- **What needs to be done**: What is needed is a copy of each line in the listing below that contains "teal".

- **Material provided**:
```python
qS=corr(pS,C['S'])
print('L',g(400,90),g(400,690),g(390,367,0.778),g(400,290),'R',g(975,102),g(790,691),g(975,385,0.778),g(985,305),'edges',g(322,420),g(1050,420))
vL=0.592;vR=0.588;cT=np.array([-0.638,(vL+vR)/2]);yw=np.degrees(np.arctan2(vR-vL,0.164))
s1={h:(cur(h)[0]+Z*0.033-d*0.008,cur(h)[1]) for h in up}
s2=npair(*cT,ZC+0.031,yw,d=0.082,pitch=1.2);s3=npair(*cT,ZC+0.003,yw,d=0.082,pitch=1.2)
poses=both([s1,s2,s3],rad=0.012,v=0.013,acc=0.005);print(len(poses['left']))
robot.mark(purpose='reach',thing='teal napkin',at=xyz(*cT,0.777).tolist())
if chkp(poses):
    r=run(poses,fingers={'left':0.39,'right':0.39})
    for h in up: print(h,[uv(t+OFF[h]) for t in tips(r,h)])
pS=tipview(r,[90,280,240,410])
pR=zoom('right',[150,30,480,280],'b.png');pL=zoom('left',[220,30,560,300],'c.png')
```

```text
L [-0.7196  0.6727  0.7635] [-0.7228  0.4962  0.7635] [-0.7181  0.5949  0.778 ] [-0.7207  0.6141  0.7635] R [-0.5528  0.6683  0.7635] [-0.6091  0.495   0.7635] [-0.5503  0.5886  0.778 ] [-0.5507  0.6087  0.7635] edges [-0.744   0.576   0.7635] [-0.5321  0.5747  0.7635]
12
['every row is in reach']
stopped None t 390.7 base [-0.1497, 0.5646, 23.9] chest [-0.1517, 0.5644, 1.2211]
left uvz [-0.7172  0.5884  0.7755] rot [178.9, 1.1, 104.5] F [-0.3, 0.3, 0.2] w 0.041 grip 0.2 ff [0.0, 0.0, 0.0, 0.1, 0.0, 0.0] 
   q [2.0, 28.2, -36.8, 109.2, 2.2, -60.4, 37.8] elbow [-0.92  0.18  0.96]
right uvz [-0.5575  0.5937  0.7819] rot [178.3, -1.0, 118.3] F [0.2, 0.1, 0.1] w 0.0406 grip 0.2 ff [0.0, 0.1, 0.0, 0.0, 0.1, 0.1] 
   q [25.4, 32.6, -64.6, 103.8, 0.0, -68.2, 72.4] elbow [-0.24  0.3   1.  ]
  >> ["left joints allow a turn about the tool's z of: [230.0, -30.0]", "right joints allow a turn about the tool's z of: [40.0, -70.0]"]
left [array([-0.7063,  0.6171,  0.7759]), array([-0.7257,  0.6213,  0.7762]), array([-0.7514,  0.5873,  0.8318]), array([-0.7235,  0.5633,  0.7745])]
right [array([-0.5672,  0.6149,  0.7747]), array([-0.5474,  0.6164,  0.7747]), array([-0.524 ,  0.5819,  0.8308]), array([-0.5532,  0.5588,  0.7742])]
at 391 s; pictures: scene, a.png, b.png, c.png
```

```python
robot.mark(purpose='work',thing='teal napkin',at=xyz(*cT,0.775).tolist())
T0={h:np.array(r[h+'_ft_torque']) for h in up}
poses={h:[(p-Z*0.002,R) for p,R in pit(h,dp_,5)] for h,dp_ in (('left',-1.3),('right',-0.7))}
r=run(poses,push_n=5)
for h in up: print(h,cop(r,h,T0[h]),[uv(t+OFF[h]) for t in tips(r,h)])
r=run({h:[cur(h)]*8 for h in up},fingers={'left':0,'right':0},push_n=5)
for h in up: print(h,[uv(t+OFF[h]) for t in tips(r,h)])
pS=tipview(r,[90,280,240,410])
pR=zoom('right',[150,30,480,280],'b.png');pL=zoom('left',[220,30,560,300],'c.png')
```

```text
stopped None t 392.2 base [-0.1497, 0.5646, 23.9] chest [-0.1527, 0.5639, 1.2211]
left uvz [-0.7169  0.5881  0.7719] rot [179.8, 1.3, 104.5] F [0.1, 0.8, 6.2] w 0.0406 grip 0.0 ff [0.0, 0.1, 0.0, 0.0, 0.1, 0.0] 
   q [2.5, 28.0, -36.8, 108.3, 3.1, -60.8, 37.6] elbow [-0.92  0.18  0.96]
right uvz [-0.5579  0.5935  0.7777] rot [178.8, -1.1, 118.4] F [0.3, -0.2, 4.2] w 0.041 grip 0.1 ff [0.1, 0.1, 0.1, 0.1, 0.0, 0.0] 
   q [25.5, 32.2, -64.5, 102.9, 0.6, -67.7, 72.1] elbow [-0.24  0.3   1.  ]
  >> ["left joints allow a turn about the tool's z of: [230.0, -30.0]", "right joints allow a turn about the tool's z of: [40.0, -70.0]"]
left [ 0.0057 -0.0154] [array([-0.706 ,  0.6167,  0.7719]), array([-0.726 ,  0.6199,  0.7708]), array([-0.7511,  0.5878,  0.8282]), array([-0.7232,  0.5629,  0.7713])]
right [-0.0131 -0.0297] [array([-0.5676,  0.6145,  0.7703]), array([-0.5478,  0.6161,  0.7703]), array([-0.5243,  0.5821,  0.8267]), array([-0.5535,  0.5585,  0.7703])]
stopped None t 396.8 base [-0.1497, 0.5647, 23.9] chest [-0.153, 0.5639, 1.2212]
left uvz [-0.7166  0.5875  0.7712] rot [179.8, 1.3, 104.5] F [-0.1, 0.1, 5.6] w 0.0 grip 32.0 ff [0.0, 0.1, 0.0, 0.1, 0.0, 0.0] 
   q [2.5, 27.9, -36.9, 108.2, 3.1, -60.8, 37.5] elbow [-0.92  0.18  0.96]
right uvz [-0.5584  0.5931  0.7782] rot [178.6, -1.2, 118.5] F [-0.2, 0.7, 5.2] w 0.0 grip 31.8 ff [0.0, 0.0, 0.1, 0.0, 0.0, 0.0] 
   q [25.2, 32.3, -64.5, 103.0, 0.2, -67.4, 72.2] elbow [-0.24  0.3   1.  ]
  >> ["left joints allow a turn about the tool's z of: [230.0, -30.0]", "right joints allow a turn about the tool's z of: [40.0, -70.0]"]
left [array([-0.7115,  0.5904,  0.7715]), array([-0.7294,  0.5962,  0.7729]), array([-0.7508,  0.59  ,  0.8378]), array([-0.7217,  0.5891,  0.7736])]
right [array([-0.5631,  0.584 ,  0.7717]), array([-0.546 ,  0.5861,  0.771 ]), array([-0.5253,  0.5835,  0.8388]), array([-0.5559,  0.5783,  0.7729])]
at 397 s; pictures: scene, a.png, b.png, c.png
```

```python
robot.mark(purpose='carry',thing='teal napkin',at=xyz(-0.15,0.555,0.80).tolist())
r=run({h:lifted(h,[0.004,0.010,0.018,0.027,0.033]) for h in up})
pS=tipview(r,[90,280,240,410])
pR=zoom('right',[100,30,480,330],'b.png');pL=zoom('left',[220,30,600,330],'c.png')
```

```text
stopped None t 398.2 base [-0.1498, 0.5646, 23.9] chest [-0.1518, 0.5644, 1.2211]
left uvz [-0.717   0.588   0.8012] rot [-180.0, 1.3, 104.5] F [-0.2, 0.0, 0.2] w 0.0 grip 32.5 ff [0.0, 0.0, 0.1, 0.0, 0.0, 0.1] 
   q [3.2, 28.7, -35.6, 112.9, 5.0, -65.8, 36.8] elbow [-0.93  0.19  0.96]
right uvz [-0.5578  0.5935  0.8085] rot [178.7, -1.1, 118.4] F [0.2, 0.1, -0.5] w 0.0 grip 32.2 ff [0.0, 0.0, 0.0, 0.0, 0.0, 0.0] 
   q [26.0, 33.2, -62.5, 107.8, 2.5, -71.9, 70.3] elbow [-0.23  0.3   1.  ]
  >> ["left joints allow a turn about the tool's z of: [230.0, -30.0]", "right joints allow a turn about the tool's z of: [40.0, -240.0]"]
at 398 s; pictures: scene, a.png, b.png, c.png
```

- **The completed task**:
robot.mark(purpose='reach',thing='teal napkin',at=xyz(*cT,0.777).tolist())
robot.mark(purpose='work',thing='teal napkin',at=xyz(*cT,0.775).tolist())
robot.mark(purpose='carry',thing='teal napkin',at=xyz(-0.15,0.555,0.80).tolist())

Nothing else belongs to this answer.